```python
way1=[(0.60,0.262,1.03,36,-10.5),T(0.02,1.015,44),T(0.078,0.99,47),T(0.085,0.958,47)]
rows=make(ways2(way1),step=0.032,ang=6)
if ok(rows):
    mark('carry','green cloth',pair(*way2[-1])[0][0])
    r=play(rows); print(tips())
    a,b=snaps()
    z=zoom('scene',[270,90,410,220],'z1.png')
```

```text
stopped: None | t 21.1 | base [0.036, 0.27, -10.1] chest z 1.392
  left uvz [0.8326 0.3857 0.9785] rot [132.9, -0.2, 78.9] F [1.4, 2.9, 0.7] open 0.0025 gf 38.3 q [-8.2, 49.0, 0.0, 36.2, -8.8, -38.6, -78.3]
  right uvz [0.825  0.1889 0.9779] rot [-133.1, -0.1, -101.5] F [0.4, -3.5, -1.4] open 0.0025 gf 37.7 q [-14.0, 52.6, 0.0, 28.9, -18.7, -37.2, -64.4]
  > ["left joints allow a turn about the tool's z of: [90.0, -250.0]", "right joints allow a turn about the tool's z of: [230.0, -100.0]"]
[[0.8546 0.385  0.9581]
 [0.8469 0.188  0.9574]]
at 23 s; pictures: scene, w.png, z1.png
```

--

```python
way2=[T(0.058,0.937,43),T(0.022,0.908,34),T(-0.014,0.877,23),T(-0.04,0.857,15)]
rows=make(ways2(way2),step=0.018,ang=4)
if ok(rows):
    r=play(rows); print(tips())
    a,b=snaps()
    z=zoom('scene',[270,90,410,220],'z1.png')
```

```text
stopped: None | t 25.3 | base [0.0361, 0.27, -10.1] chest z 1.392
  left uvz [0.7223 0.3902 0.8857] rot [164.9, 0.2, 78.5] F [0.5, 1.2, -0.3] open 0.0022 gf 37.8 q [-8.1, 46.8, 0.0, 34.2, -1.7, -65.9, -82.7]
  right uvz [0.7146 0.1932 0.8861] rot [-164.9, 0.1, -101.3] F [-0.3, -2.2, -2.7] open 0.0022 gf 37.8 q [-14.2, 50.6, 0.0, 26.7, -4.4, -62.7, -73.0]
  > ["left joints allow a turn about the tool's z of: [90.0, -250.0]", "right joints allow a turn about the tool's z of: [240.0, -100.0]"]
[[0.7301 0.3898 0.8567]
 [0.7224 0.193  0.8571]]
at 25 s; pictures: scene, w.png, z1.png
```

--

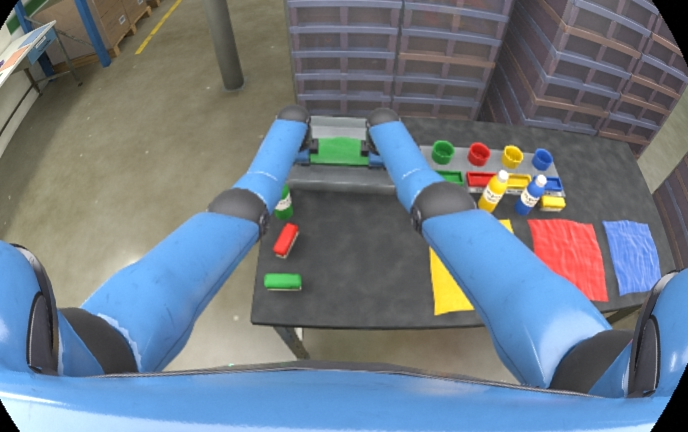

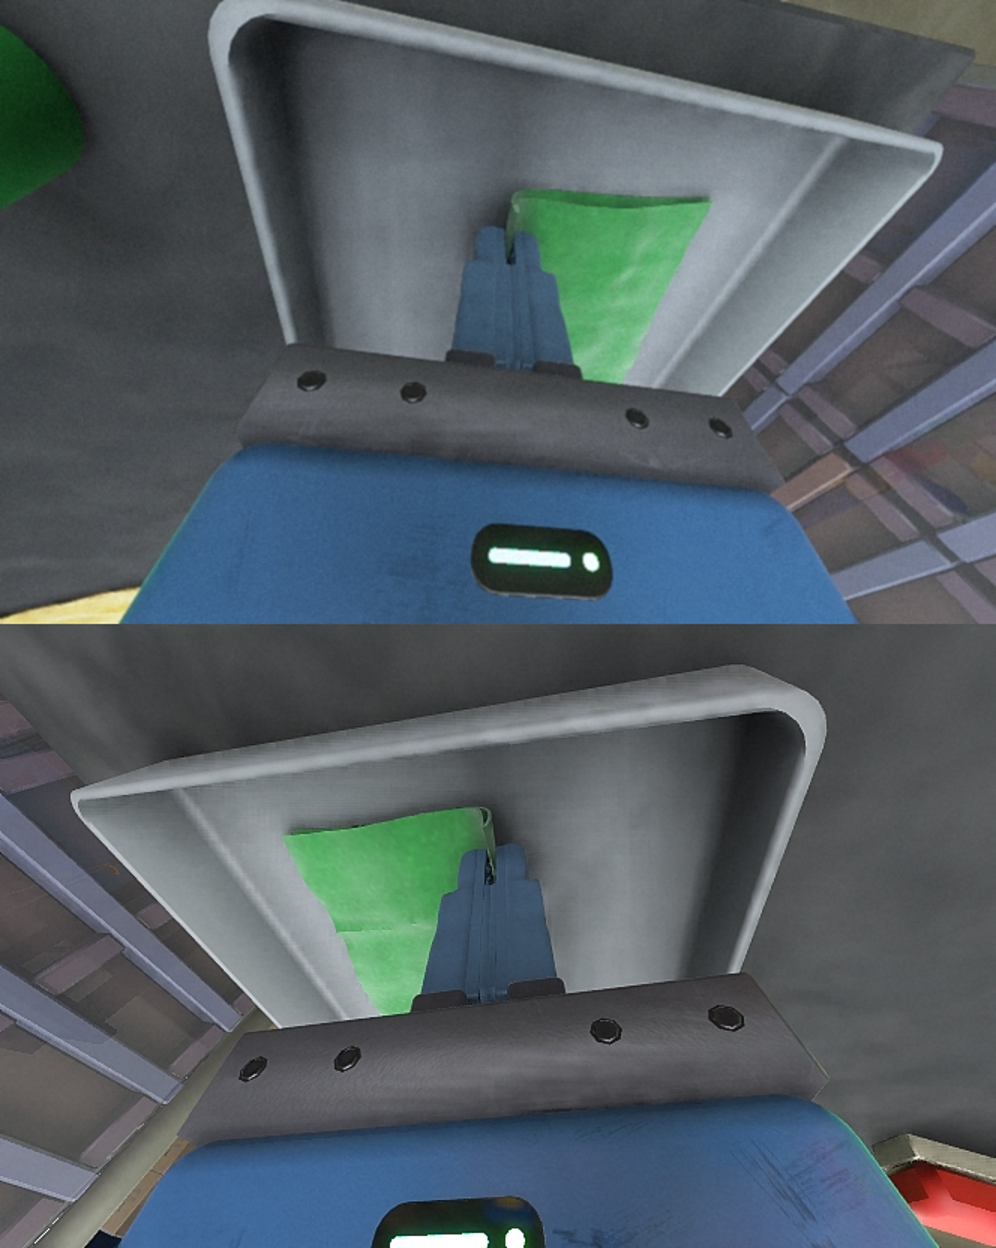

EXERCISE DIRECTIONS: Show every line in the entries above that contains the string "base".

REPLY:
stopped: None | t 21.1 | base [0.036, 0.27, -10.1] chest z 1.392
stopped: None | t 25.3 | base [0.0361, 0.27, -10.1] chest z 1.392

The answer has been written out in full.